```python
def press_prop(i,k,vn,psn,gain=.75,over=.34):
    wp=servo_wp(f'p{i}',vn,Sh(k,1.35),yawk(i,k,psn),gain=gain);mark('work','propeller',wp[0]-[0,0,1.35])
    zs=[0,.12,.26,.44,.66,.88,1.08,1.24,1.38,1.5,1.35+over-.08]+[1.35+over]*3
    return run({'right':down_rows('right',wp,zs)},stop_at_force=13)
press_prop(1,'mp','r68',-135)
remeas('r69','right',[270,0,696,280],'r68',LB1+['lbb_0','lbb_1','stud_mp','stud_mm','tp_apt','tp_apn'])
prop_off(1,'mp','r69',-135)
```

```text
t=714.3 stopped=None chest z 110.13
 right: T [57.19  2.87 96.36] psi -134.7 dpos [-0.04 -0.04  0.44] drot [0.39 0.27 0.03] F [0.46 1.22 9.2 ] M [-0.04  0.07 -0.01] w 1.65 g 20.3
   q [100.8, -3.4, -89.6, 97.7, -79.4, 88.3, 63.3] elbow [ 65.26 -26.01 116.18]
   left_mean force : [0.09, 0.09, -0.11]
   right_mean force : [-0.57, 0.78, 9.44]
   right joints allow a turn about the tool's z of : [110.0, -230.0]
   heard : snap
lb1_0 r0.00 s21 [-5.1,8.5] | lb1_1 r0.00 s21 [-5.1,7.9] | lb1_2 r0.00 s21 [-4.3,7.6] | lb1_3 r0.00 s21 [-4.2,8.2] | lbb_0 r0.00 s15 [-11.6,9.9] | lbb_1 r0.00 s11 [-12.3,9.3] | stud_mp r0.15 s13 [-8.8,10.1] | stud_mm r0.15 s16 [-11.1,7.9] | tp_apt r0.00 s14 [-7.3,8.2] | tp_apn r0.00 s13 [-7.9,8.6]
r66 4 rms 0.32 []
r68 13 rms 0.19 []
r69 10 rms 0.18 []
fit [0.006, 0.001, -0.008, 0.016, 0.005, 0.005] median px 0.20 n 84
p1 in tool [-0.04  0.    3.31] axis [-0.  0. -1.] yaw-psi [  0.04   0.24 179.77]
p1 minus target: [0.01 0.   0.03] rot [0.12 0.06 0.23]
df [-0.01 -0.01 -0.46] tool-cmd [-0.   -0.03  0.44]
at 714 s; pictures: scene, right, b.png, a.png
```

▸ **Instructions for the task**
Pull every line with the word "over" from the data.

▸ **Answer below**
def press_prop(i,k,vn,psn,gain=.75,over=.34):
    zs=[0,.12,.26,.44,.66,.88,1.08,1.24,1.38,1.5,1.35+over-.08]+[1.35+over]*3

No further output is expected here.